A troca de petardos foi suficiente para que o presidente Michel Temer se movesse para colocar água fria na fervura e tentar costurar encontros entre os três protagonistas do bate-boca. Ao presidente interessa evitar embaraços à tramitação no Congresso de matérias importantes do governo, dentre as quais a urgente emenda constitucional que fixa teto para despesas nos três poderes, a PEC 241. Temer depende da boa vontade de Calheiros, agora que o texto já passou pela Câmara. Mas o presidente do Senado já adiantou que não estará no lançamento do Pacto Nacional pela Segurança Pública, na sexta-feira. “Eu terei muita dificuldade de participar de qualquer evento que tenha a presença do ministro da Justiça”, alegou.

E a presidente do STF, Cármen Lúcia, também não achou o melhor caminho ao lidar com a situação. Recusou um outro encontro, que deveria ter ocorrido nesta quarta-feira. E, já antes disso, na abertura de sessão do Conselho Nacional de Justiça, lançou a Renan Calheiros um desafio: “Não é admissível aqui, fora dos autos, que qualquer juiz seja diminuído ou desmoralizado. Quando um juiz é destratado, eu também sou”. Manifestar repúdio era necessário, mas não com essa expressão de corporativismo. Apontar o destempero de Calheiros e mostrar a ele que o modo de solucionar as controvérsias levantadas pela Operação Métis está nos canais institucionais teria sido um modo firme, mas conciliador, de colocar o senador em seu lugar.

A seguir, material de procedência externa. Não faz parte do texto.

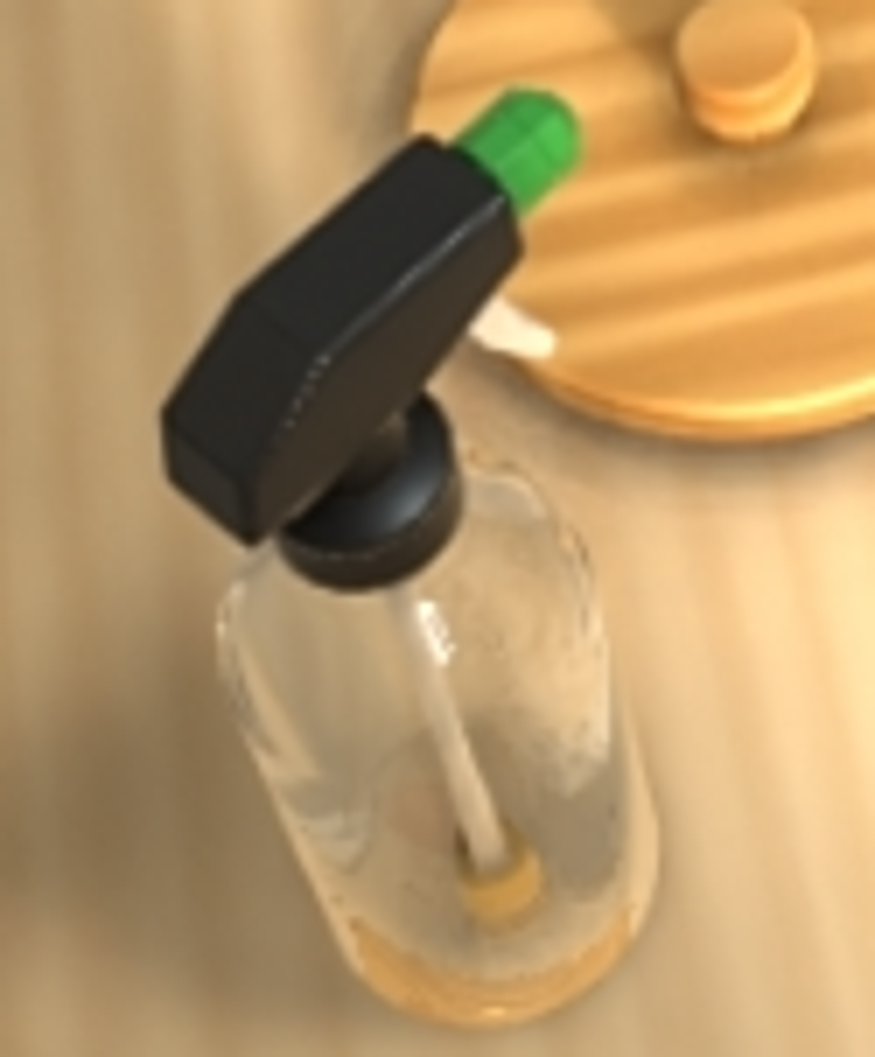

O episódio, além de revelar despreparo nos altíssimos escalões do Legislativo e do Judiciário, ainda chama a atenção pela banalização da expressão “Estado de exceção”, usada por Calheiros para reclamar das prisões e das buscas. O termo ressuscitou pela boca dos acusados no mensalão e dos petistas que os aclamavam como “guerreiros do povo brasileiro”. Com a Lava Jato chegando perto de Lula, Renan e outros figurões, a tendência é que seja cada vez mais usado como estratégia de defesa. Nada mais falso, pois tanto as instituições democráticas quanto os mecanismos para corrigir erros e arbitrariedades funcionam plenamente no país. “Estado de exceção” seria aquele em que se ganha no grito – exatamente como quis fazer Calheiros.